Além do afastamento preventivo da função pública, Mendonça determinou a proibição de saída do país e a apreensão do passaporte da delegada no prazo de 24 horas.
Segundo a investigação da PF, Valéria teria exercido papel relevante no fornecimento de informações sigilosas ao grupo investigado conhecido como “A Turma”, apontado pelos investigadores como estrutura que atuava em defesa dos interesses de Daniel Vorcaro.
A Polícia Federal também investiga o marido da delegada, Francisco José Pereira da Silva. Ele e Valéria são descritos pelos investigadores como uma espécie de “espiões” ligados ao banqueiro.
De acordo com a apuração, Valéria teria acessado, sem justificativa funcional, um inquérito conduzido pela Superintendência Regional da PF em São Paulo, apesar de estar lotada em Minas Gerais desde 2006 e não possuir atribuição formal relacionada ao procedimento investigativo.
Segundo a corporação, após acessar o inquérito, a delegada teria repassado informações ao policial federal aposentado Marilson Roseno da Silva, apontado como integrante do grupo ligado à família Vorcaro.
A PF afirma que os dados compartilhados permitiam identificar o objeto das investigações e pessoas efetivamente monitoradas pela operação.

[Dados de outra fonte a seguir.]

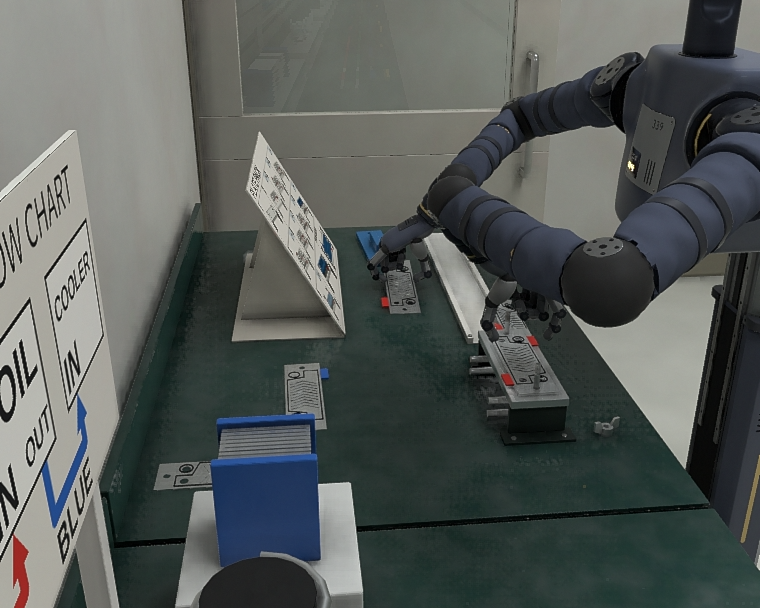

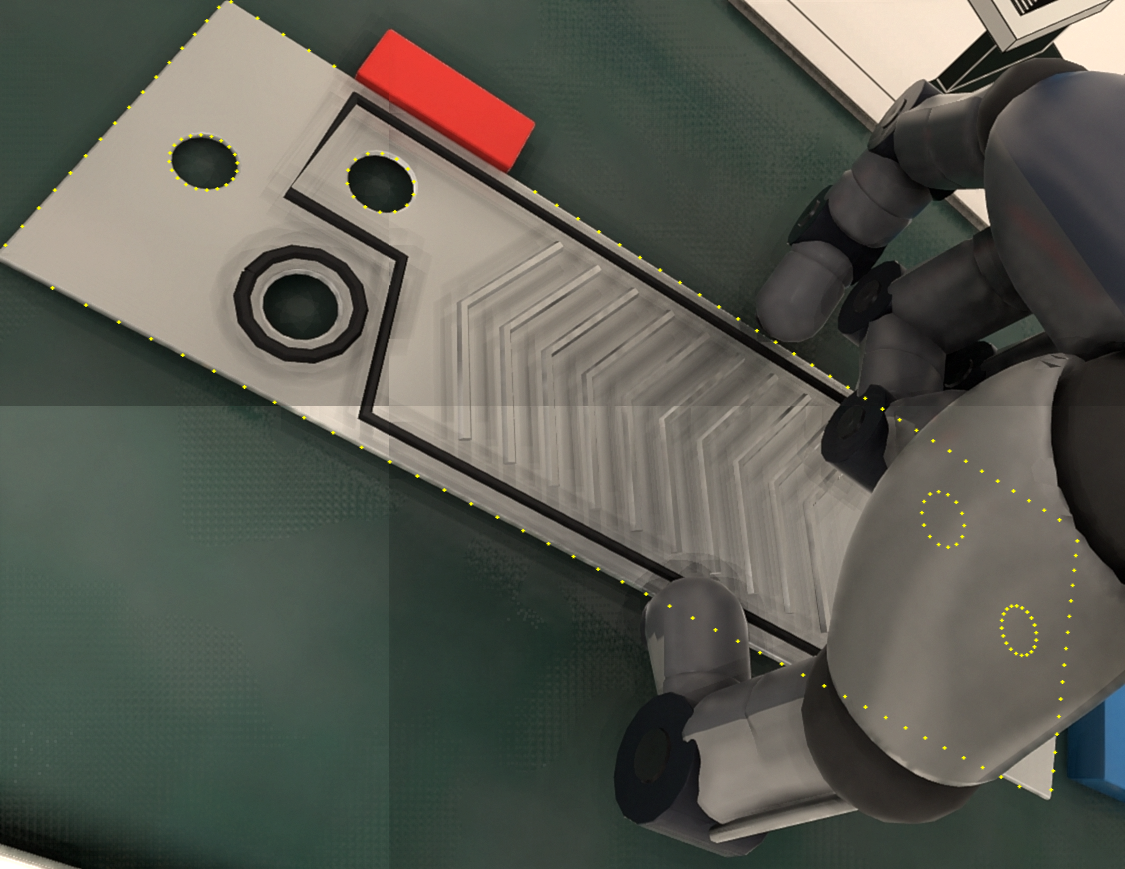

Os investigadores relatam que não localizaram comunicação direta entre Valéria e Marilson, mas sustentam que Francisco José Pereira da Silva teria atuado como intermediador para dificultar rastreamento da participação da delegada.
A operação apura suspeitas de violação de sigilo funcional, corrupção e organização criminosa relacionadas ao esquema investigado pela Compliance Zero.